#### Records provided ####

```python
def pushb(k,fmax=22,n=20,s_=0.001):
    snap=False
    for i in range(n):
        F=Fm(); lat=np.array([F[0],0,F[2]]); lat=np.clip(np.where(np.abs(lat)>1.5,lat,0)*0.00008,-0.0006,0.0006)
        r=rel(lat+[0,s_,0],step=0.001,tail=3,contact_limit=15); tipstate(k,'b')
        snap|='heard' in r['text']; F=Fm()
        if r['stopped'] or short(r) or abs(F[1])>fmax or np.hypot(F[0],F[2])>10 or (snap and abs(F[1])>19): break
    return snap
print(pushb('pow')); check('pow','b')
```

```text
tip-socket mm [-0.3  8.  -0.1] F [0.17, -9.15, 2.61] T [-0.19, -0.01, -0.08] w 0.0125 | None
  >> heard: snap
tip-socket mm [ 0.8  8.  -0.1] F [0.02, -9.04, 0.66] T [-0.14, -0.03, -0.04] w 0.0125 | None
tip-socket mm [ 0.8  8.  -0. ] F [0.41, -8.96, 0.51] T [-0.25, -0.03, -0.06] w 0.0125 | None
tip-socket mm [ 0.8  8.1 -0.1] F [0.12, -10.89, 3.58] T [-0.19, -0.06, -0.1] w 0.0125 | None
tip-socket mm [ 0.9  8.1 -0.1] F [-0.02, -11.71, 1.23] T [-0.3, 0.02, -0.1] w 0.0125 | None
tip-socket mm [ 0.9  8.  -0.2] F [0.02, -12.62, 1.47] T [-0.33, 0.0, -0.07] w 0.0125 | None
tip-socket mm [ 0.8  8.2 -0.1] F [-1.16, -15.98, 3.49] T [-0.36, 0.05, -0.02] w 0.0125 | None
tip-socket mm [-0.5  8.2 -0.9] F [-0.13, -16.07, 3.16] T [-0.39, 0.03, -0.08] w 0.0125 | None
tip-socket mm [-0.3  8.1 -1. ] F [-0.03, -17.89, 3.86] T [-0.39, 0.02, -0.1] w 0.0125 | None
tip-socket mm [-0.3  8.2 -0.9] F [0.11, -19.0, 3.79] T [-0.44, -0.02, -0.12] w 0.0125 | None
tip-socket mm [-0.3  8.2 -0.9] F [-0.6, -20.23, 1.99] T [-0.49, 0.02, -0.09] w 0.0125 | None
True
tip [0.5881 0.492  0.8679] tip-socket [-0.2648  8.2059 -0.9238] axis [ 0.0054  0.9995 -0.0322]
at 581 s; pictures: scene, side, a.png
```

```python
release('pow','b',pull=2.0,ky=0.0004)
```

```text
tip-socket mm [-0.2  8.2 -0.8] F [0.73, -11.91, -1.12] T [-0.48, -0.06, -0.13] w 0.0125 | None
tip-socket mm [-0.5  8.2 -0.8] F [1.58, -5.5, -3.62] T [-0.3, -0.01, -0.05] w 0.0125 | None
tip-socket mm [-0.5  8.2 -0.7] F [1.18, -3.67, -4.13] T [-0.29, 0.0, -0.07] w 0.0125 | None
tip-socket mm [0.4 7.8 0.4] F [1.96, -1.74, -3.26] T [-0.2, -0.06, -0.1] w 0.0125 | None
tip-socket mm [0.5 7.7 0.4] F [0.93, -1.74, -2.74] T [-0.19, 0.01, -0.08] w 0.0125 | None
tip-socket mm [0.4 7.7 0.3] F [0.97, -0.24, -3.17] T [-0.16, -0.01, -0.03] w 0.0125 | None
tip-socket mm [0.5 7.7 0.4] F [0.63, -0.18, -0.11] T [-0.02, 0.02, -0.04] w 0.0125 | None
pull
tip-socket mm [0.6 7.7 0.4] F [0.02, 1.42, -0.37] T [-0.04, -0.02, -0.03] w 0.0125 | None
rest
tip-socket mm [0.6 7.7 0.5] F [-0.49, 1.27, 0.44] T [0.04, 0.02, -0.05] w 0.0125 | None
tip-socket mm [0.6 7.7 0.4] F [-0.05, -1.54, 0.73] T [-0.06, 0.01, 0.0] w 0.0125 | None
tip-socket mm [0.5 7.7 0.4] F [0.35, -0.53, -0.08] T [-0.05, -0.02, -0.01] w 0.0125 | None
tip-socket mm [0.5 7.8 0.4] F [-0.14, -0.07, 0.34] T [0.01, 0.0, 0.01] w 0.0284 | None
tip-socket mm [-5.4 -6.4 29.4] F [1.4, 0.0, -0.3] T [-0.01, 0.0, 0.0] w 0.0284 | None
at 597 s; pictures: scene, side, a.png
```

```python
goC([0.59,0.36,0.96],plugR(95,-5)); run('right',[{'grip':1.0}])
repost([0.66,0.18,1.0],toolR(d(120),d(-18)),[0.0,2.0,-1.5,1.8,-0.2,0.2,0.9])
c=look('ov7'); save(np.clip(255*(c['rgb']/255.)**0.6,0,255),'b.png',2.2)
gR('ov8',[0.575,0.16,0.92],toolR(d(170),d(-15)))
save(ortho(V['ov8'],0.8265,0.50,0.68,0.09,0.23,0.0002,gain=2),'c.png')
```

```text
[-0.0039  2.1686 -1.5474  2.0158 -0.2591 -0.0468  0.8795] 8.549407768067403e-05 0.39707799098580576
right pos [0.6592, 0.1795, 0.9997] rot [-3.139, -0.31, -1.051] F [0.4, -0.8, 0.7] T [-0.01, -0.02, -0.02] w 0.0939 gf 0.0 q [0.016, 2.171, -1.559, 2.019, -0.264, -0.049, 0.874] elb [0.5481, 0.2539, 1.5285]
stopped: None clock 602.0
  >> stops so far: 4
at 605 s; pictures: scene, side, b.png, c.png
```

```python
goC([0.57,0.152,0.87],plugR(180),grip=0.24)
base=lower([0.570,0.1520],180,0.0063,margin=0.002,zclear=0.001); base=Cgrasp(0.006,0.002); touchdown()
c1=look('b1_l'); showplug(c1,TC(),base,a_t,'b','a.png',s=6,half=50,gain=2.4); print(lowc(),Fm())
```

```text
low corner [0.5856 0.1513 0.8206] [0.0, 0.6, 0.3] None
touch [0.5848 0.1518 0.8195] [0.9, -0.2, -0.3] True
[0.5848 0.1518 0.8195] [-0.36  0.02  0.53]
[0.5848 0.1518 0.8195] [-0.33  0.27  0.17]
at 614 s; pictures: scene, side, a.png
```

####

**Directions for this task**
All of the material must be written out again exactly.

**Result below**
```python
def pushb(k,fmax=22,n=20,s_=0.001):
    snap=False
    for i in range(n):
        F=Fm(); lat=np.array([F[0],0,F[2]]); lat=np.clip(np.where(np.abs(lat)>1.5,lat,0)*0.00008,-0.0006,0.0006)
        r=rel(lat+[0,s_,0],step=0.001,tail=3,contact_limit=15); tipstate(k,'b')
        snap|='heard' in r['text']; F=Fm()
        if r['stopped'] or short(r) or abs(F[1])>fmax or np.hypot(F[0],F[2])>10 or (snap and abs(F[1])>19): break
    return snap
print(pushb('pow')); check('pow','b')
```

```text
tip-socket mm [-0.3  8.  -0.1] F [0.17, -9.15, 2.61] T [-0.19, -0.01, -0.08] w 0.0125 | None
  >> heard: snap
tip-socket mm [ 0.8  8.  -0.1] F [0.02, -9.04, 0.66] T [-0.14, -0.03, -0.04] w 0.0125 | None
tip-socket mm [ 0.8  8.  -0. ] F [0.41, -8.96, 0.51] T [-0.25, -0.03, -0.06] w 0.0125 | None
tip-socket mm [ 0.8  8.1 -0.1] F [0.12, -10.89, 3.58] T [-0.19, -0.06, -0.1] w 0.0125 | None
tip-socket mm [ 0.9  8.1 -0.1] F [-0.02, -11.71, 1.23] T [-0.3, 0.02, -0.1] w 0.0125 | None
tip-socket mm [ 0.9  8.  -0.2] F [0.02, -12.62, 1.47] T [-0.33, 0.0, -0.07] w 0.0125 | None
tip-socket mm [ 0.8  8.2 -0.1] F [-1.16, -15.98, 3.49] T [-0.36, 0.05, -0.02] w 0.0125 | None
tip-socket mm [-0.5  8.2 -0.9] F [-0.13, -16.07, 3.16] T [-0.39, 0.03, -0.08] w 0.0125 | None
tip-socket mm [-0.3  8.1 -1. ] F [-0.03, -17.89, 3.86] T [-0.39, 0.02, -0.1] w 0.0125 | None
tip-socket mm [-0.3  8.2 -0.9] F [0.11, -19.0, 3.79] T [-0.44, -0.02, -0.12] w 0.0125 | None
tip-socket mm [-0.3  8.2 -0.9] F [-0.6, -20.23, 1.99] T [-0.49, 0.02, -0.09] w 0.0125 | None
True
tip [0.5881 0.492  0.8679] tip-socket [-0.2648  8.2059 -0.9238] axis [ 0.0054  0.9995 -0.0322]
at 581 s; pictures: scene, side, a.png
```

```python
release('pow','b',pull=2.0,ky=0.0004)
```

```text
tip-socket mm [-0.2  8.2 -0.8] F [0.73, -11.91, -1.12] T [-0.48, -0.06, -0.13] w 0.0125 | None
tip-socket mm [-0.5  8.2 -0.8] F [1.58, -5.5, -3.62] T [-0.3, -0.01, -0.05] w 0.0125 | None
tip-socket mm [-0.5  8.2 -0.7] F [1.18, -3.67, -4.13] T [-0.29, 0.0, -0.07] w 0.0125 | None
tip-socket mm [0.4 7.8 0.4] F [1.96, -1.74, -3.26] T [-0.2, -0.06, -0.1] w 0.0125 | None
tip-socket mm [0.5 7.7 0.4] F [0.93, -1.74, -2.74] T [-0.19, 0.01, -0.08] w 0.0125 | None
tip-socket mm [0.4 7.7 0.3] F [0.97, -0.24, -3.17] T [-0.16, -0.01, -0.03] w 0.0125 | None
tip-socket mm [0.5 7.7 0.4] F [0.63, -0.18, -0.11] T [-0.02, 0.02, -0.04] w 0.0125 | None
pull
tip-socket mm [0.6 7.7 0.4] F [0.02, 1.42, -0.37] T [-0.04, -0.02, -0.03] w 0.0125 | None
rest
tip-socket mm [0.6 7.7 0.5] F [-0.49, 1.27, 0.44] T [0.04, 0.02, -0.05] w 0.0125 | None
tip-socket mm [0.6 7.7 0.4] F [-0.05, -1.54, 0.73] T [-0.06, 0.01, 0.0] w 0.0125 | None
tip-socket mm [0.5 7.7 0.4] F [0.35, -0.53, -0.08] T [-0.05, -0.02, -0.01] w 0.0125 | None
tip-socket mm [0.5 7.8 0.4] F [-0.14, -0.07, 0.34] T [0.01, 0.0, 0.01] w 0.0284 | None
tip-socket mm [-5.4 -6.4 29.4] F [1.4, 0.0, -0.3] T [-0.01, 0.0, 0.0] w 0.0284 | None
at 597 s; pictures: scene, side, a.png
```

```python
goC([0.59,0.36,0.96],plugR(95,-5)); run('right',[{'grip':1.0}])
repost([0.66,0.18,1.0],toolR(d(120),d(-18)),[0.0,2.0,-1.5,1.8,-0.2,0.2,0.9])
c=look('ov7'); save(np.clip(255*(c['rgb']/255.)**0.6,0,255),'b.png',2.2)
gR('ov8',[0.575,0.16,0.92],toolR(d(170),d(-15)))
save(ortho(V['ov8'],0.8265,0.50,0.68,0.09,0.23,0.0002,gain=2),'c.png')
```

```text
[-0.0039  2.1686 -1.5474  2.0158 -0.2591 -0.0468  0.8795] 8.549407768067403e-05 0.39707799098580576
right pos [0.6592, 0.1795, 0.9997] rot [-3.139, -0.31, -1.051] F [0.4, -0.8, 0.7] T [-0.01, -0.02, -0.02] w 0.0939 gf 0.0 q [0.016, 2.171, -1.559, 2.019, -0.264, -0.049, 0.874] elb [0.5481, 0.2539, 1.5285]
stopped: None clock 602.0
  >> stops so far: 4
at 605 s; pictures: scene, side, b.png, c.png
```

```python
goC([0.57,0.152,0.87],plugR(180),grip=0.24)
base=lower([0.570,0.1520],180,0.0063,margin=0.002,zclear=0.001); base=Cgrasp(0.006,0.002); touchdown()
c1=look('b1_l'); showplug(c1,TC(),base,a_t,'b','a.png',s=6,half=50,gain=2.4); print(lowc(),Fm())
```

```text
low corner [0.5856 0.1513 0.8206] [0.0, 0.6, 0.3] None
touch [0.5848 0.1518 0.8195] [0.9, -0.2, -0.3] True
[0.5848 0.1518 0.8195] [-0.36  0.02  0.53]
[0.5848 0.1518 0.8195] [-0.33  0.27  0.17]
at 614 s; pictures: scene, side, a.png
```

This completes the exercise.